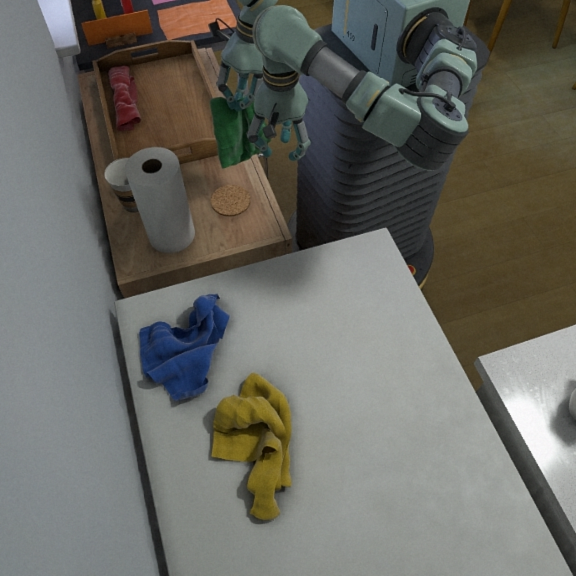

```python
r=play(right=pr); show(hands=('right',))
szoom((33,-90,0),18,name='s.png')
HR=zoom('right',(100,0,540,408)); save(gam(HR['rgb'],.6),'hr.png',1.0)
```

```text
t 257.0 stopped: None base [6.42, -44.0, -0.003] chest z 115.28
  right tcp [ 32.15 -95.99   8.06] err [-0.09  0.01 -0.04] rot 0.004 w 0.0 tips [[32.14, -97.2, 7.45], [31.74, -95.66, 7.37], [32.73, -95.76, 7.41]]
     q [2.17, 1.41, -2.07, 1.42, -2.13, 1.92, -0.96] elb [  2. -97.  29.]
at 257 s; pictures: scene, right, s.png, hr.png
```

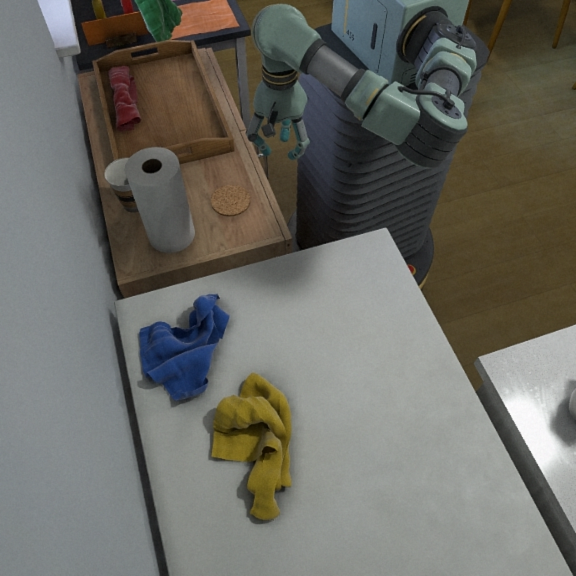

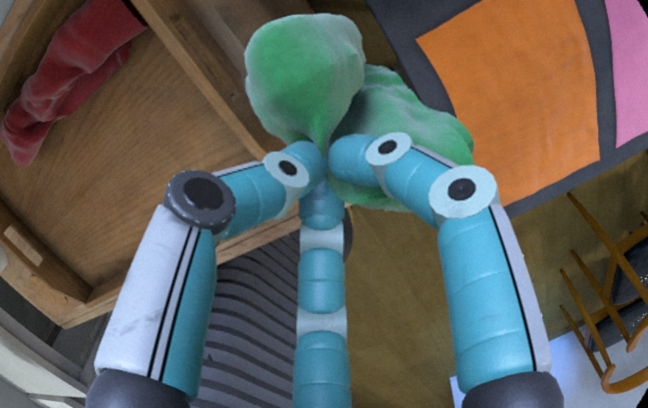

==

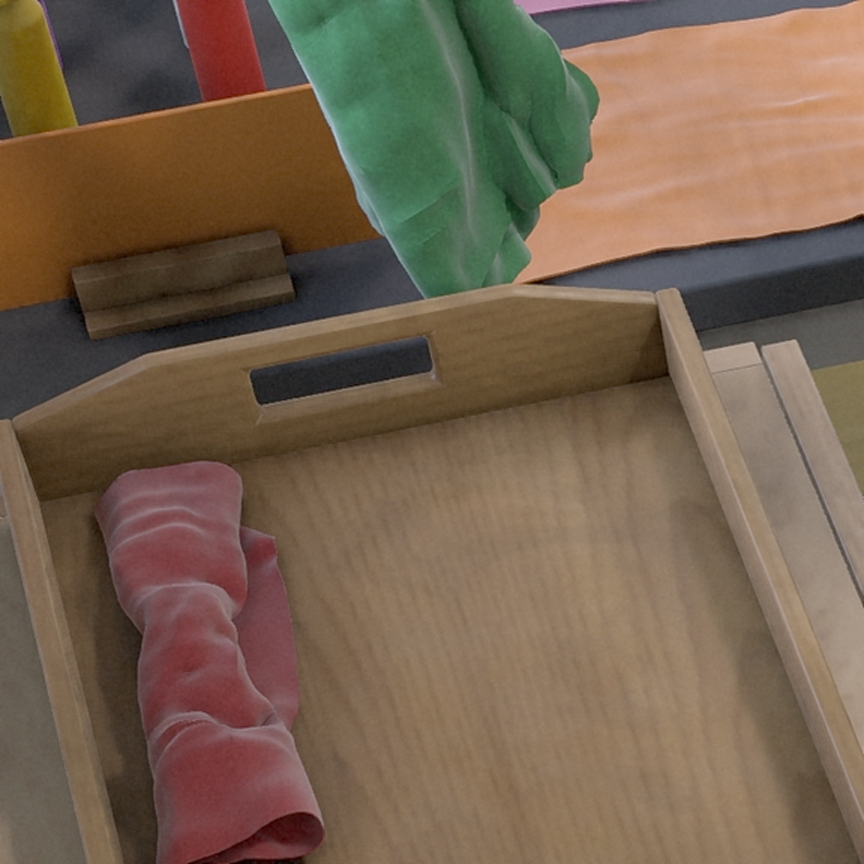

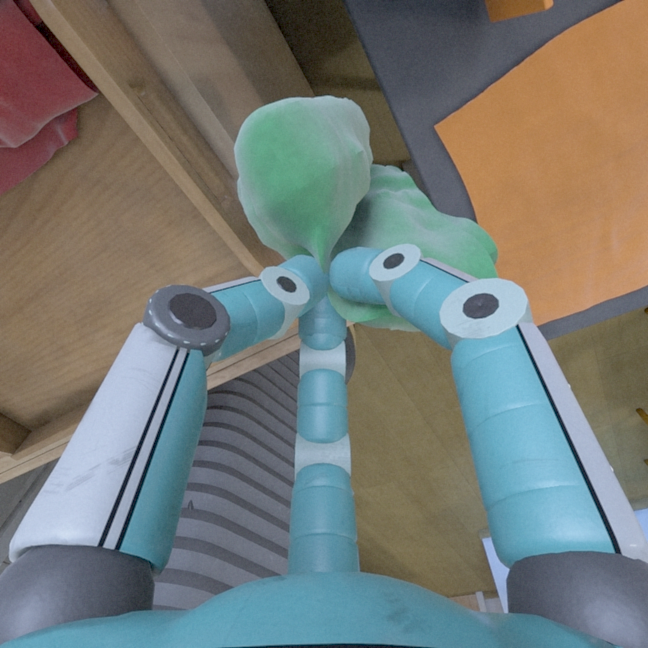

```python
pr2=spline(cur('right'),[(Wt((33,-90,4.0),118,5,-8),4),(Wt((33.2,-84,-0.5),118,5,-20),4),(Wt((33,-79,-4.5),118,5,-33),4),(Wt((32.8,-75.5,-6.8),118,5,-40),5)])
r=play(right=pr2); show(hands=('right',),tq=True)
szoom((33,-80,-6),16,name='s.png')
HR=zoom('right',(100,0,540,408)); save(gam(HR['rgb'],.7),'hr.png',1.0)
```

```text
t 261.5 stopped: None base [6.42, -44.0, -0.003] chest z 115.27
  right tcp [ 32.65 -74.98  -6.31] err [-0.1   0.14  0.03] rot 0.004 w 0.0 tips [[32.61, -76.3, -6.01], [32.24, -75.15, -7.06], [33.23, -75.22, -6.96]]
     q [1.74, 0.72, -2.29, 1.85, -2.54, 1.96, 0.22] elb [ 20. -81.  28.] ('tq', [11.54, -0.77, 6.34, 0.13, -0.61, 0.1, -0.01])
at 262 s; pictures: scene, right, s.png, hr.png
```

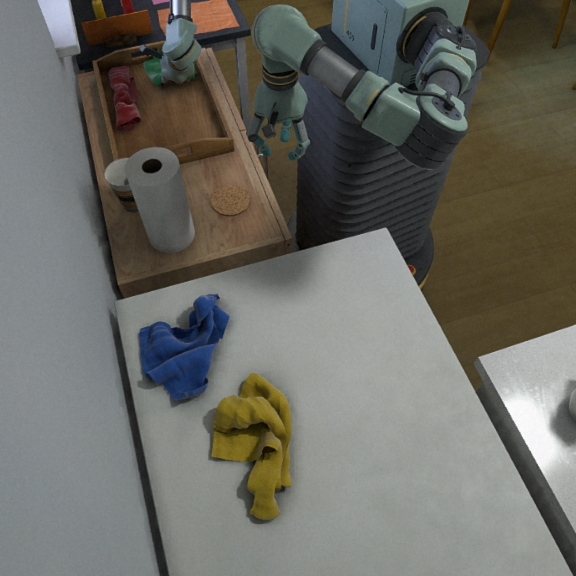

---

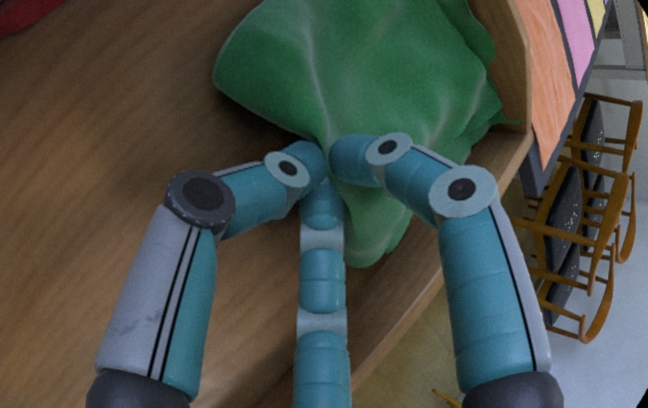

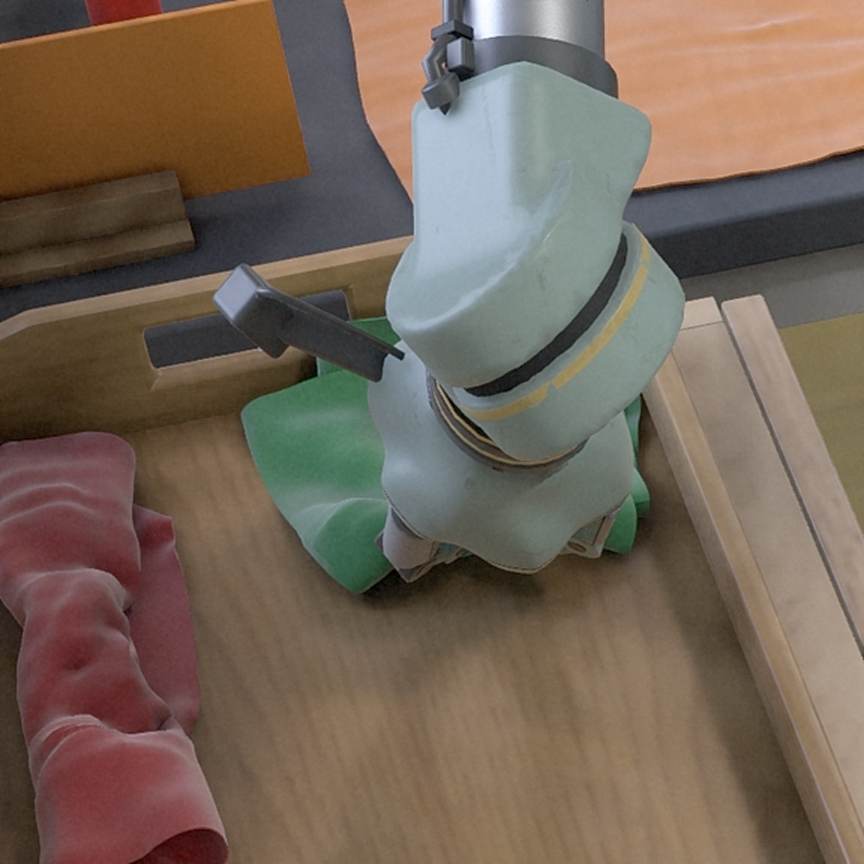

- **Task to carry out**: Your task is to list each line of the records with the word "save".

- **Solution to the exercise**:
HR=zoom('right',(100,0,540,408)); save(gam(HR['rgb'],.6),'hr.png',1.0)
HR=zoom('right',(100,0,540,408)); save(gam(HR['rgb'],.7),'hr.png',1.0)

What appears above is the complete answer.